With its hull punctured, Republic began to sink. Captain William Inman Sealby ordered all of his passengers transferred to the damaged but still viable Florida to wait for a rescue ship. Thanks to the wireless telegraph system only recently invented by Guglielmo Marconi, Republic’s 25-year-old telegraph operator Jack Binns became the first person in history to transmit the CQD distress signal, which eventually reached the Siasconsett wireless station on Nantucket. Another White Star liner, Baltic, arrived and began taking on passengers from the Florida. In all, some 1,500 people were rescued from the two ships—a stark contrast with the Titanic disaster three years later.
Though Sealby and a small crew remained aboard Republic in the hopes of saving it, the ship sank some 50 miles from Nantucket, while being towed back to New York on the day after the crash. Sealby declared he would stay with his ship to the end, but the force of the churning sea knocked him into the water, where he was rescued.
In addition to its wealthy passengers and their baggage, Republic was known to have been carrying relief supplies for the survivors of the Messina earthquake, which had killed some 200,000 people in southern Italy a month earlier. The ship also held $60,000 in military supplies intended for Admiral Sperry of the Great White Fleet, stationed near Gibraltar. But from the time the ship went down, rumors circulated of an even greater fortune: a cache of mint-condition American Eagle gold coins worth some $3 million in 1909 dollars, the equivalent of more than $1 billion today.

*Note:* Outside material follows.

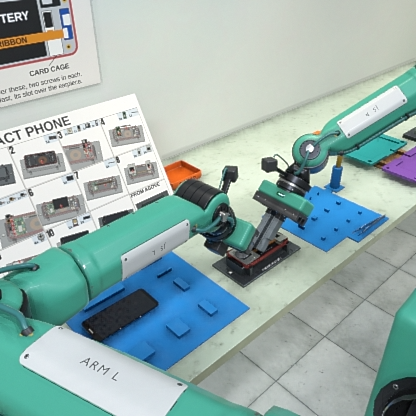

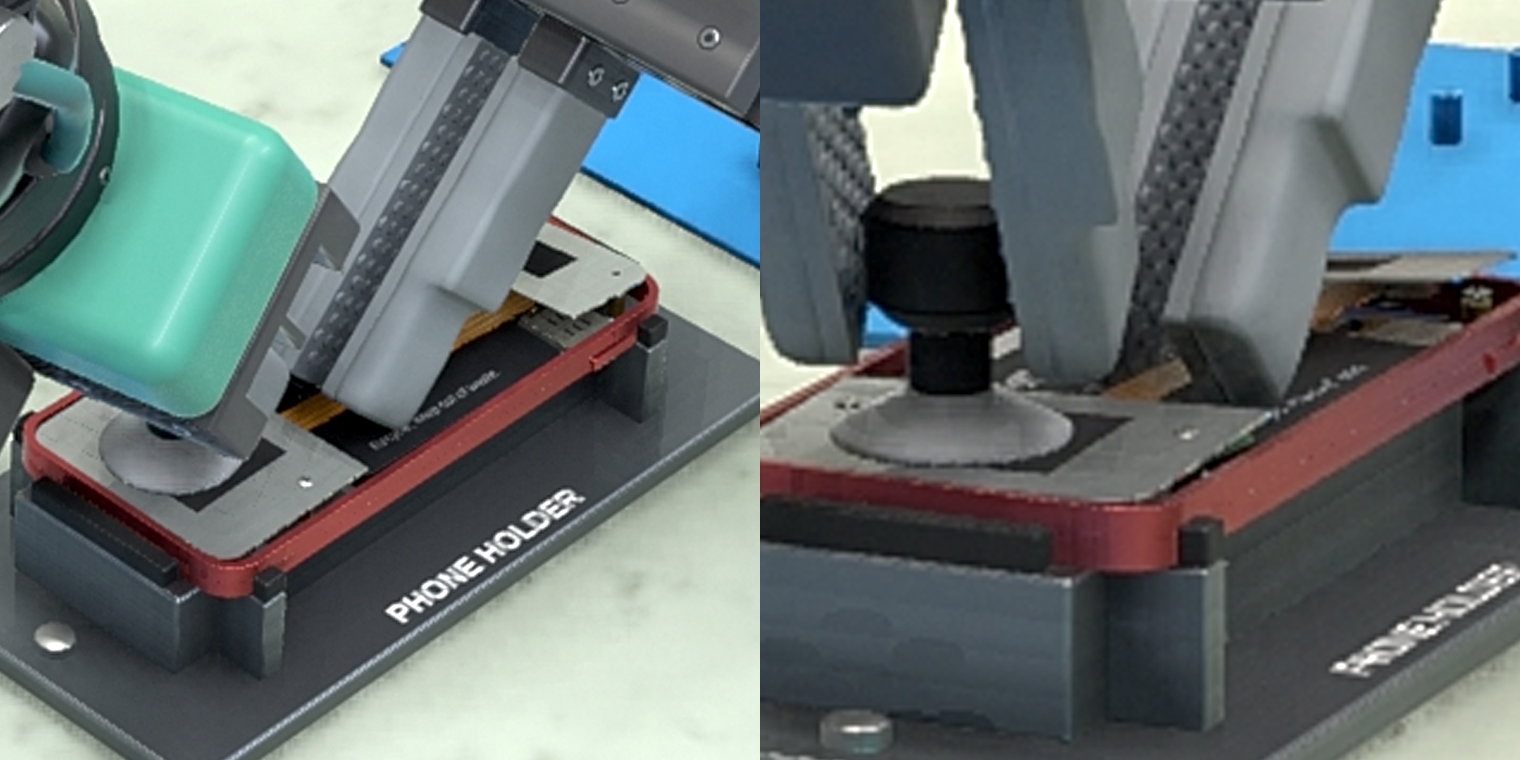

Martin Bayerle, a former scuba dive shop owner from Martha’s Vineyard, spearheaded the search that located the wreck of Republic in 1981, and has extensively researched the supposed fortune that sank with the ship. He believes the stash of gold coins was a secret international loan secured by France in order to pay back a debt to Russia’s Czar Nicholas II, who was at the time confronting the threat of a Bolshevik-led revolution. On the strength of his theory, Bayerle raised some $2.5 million from investors in 1987. He conducted a 74-day search of Republic wreckage, but his efforts turned up only china and badly damaged bottles of wine and champagne. A Massachusetts court confirmed in 2011 that Bayerle owns exclusive salvage rights to Republic, and he and his son Grant have recently revived the search for its legendary fortune.